The Israeli air force struck the compound of a Palestinian militant group in Lebanon Aug. 23—hours after a different organization claimed responsibility for four rockets fired into northern Israel from Lebanese territory, causing some damage but no casualties. Israel’s military said, “The pilots reported direct hits to the target.” Lebanese media said the target was a position of the Popular Front for the Liberation of Palestine-General Command (PFLP-GC), whereas the rocket salvo was claimed by the Abdullah Azzam Brigades, an Islamist group that similarly claimed rocket fire on Israel in 2009 and 2011. Israeli army spokesman Brig. Gen. Yoav Mordechai actually said the rockets were “launched by the global jihad terror organization”—standard Israeli military lingo for the al-Qaeda network. Prime Minister Benjamin Netanyahu threatened retaliation after the rocket strikes: “Anyone who harms us, or tries to harm us, should know—we will strike them.” Yet the retailiation didn’t strike “them.” (AFP, Lebanon Daily Star, Aug. 23)

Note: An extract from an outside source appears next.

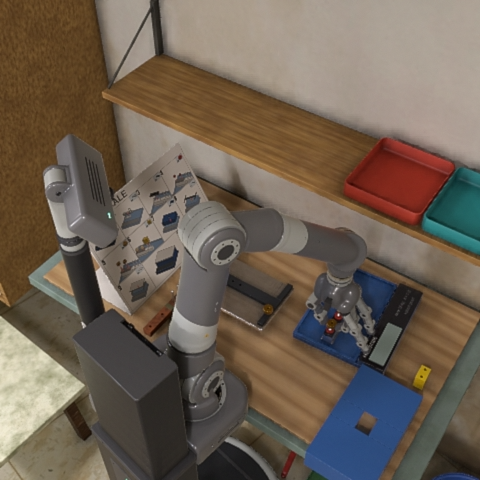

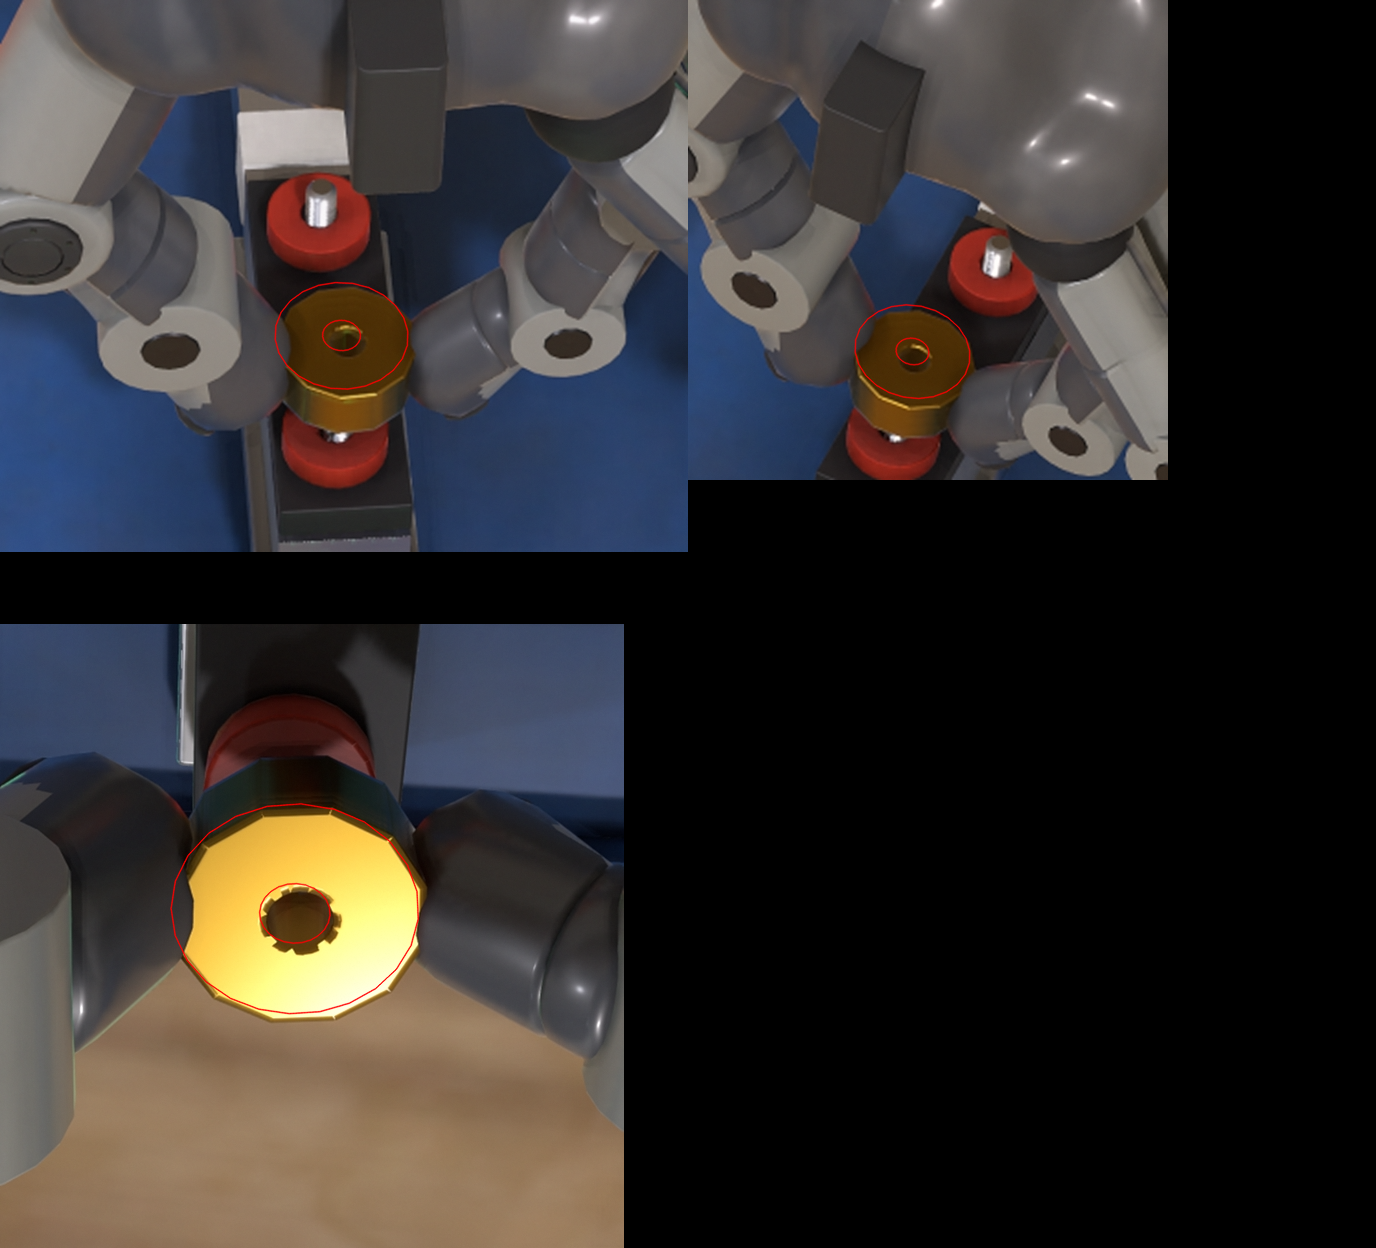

The PFLP-GC and the Abdullah Azzam Brigades are actually bitter enemies. PFLP-GC, led by Damascus-based Ahmed Jibril, is extremist and rejectionist, but also secular—and allied with the Bashar Assad regime. The Qaeda-affiliated Abdullah Azzam Brigades, in contrast, are aligned with the Salafist rebels fighting to bring down the Assad regime. Israeli military affairs columnist Ron Ben-Yishai admitted this ciognitive dissonance in an analysis for YNet, justifying it thusly:
This is interesting because Jibril is a supporter of the current Syrian regime while the actual rocket launchers are rebel supporters. Some would say the attack therefore lacks logic but we must bear in mind that when Israel defends itself while trying to prevent a spillover of intra-Arab conflicts, it must adopt its neighbors’ logic and not the West’s cause and effect rationale.
Also Aug. 23, car bombs exploded outside two Sunni mosques in Tripoli, killing 42 and wounding hundreds—the highest toll in an attack in Lebanon since the 1975-1990 civil war. Both blasts hit at the hour of weekly Friday prayers, and at least five children are reported among the dead. Al-Taqwa Mosque, the second targeted in the near-simultaneous blasts, came as Sheikh Salem Rafei, a leading Salafist cleric and harsh opponent of Bashar Assad, was delivering a sermon. After the blast, an angry crowd, hundreds strong, gathered outside the mosque, shouting curses against Hezbollah and the Syrian regime.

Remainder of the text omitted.